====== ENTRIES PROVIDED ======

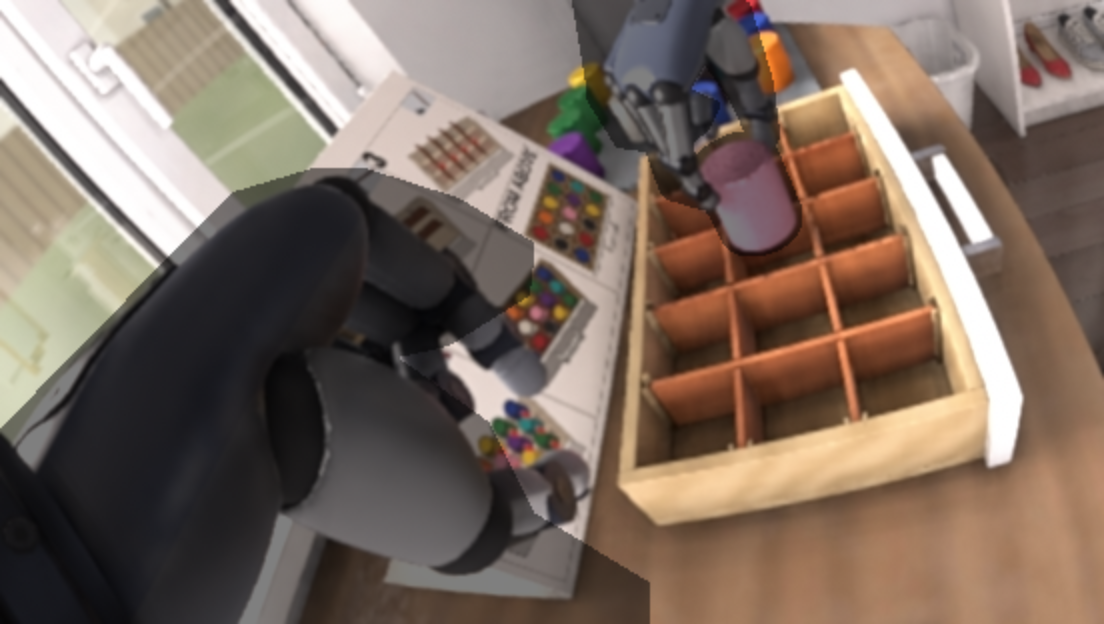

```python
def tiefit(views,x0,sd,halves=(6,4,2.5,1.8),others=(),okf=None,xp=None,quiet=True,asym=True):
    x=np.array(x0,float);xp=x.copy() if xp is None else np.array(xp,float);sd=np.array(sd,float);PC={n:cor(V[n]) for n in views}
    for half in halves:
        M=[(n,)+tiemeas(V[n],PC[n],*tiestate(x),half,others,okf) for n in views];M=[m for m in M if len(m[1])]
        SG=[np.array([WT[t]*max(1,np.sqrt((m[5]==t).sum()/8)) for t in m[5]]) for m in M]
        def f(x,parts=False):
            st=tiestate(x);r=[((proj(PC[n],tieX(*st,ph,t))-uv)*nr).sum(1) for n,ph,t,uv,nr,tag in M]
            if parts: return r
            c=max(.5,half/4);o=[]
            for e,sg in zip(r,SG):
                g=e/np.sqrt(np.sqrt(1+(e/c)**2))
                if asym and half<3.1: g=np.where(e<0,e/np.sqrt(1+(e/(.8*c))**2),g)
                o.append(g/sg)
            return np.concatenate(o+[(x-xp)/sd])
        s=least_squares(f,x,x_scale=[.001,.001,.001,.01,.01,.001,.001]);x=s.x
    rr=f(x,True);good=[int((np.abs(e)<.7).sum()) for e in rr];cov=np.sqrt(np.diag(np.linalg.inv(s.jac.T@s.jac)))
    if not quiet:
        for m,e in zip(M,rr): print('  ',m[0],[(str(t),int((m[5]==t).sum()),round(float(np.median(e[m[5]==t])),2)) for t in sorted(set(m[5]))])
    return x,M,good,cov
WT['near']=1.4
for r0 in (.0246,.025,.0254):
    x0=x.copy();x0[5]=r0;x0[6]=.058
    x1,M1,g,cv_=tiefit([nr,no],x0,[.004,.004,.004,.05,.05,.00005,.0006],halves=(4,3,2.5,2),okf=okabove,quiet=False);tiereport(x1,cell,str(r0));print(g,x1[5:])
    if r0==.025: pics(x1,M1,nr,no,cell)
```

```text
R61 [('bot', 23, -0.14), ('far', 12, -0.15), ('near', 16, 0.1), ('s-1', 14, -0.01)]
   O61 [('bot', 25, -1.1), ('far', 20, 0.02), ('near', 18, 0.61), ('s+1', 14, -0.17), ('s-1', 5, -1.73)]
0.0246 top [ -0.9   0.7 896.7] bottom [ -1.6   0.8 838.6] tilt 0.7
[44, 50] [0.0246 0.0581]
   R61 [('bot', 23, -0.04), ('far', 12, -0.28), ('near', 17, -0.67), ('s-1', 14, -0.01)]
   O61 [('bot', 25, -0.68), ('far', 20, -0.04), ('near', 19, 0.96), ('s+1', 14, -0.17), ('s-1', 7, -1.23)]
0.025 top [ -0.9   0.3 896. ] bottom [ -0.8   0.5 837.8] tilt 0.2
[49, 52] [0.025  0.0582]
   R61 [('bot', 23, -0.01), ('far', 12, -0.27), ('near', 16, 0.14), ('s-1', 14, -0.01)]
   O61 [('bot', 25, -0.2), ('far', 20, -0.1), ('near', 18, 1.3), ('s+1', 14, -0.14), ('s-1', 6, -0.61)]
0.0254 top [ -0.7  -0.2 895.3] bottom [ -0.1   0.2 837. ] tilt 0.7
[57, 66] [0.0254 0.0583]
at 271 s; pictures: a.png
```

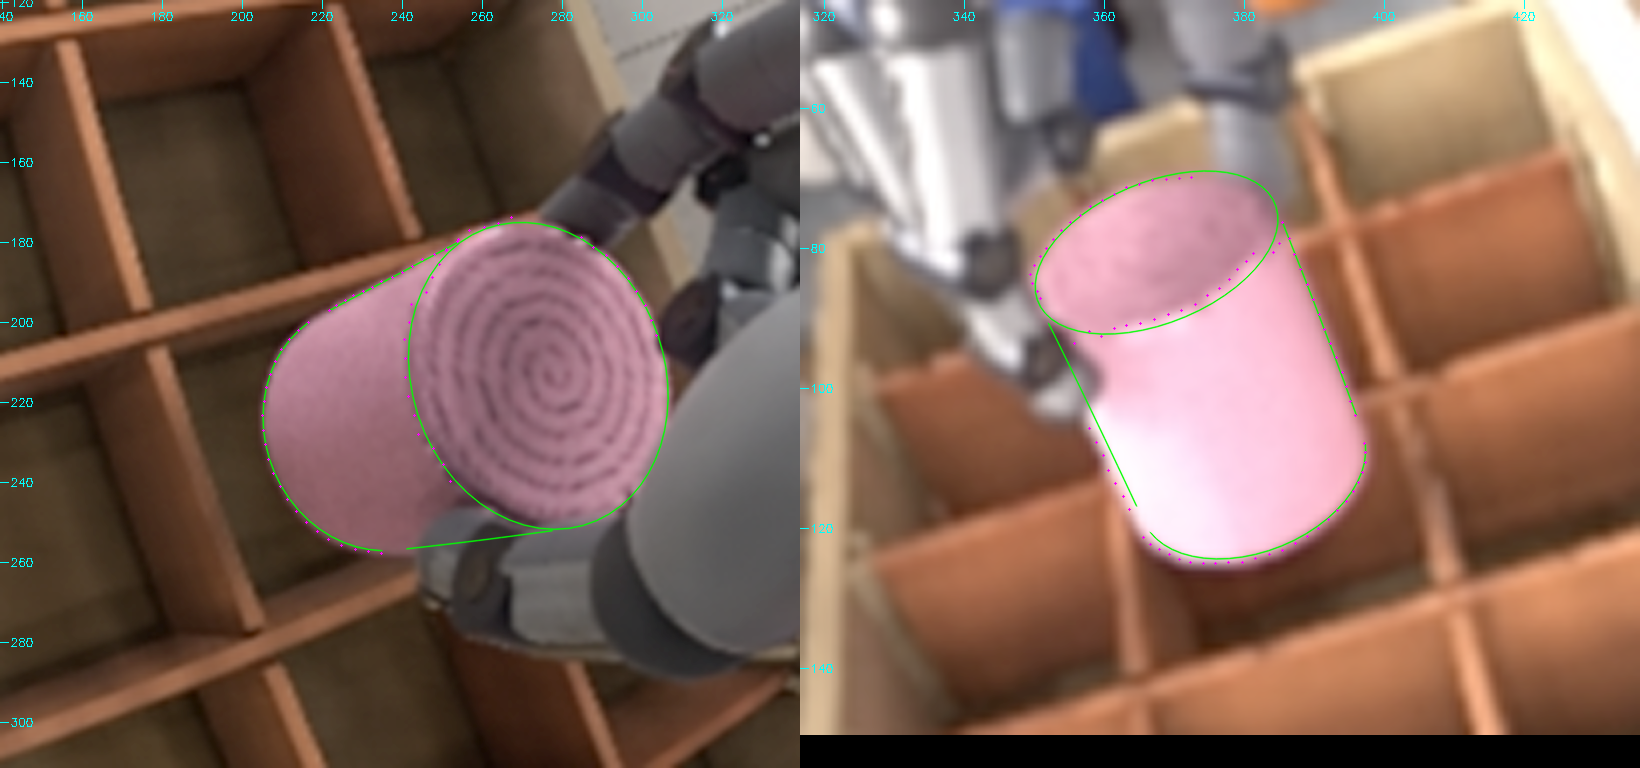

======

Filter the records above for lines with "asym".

def tiefit(views,x0,sd,halves=(6,4,2.5,1.8),others=(),okf=None,xp=None,quiet=True,asym=True):
                if asym and half<3.1: g=np.where(e<0,e/np.sqrt(1+(e/(.8*c))**2),g)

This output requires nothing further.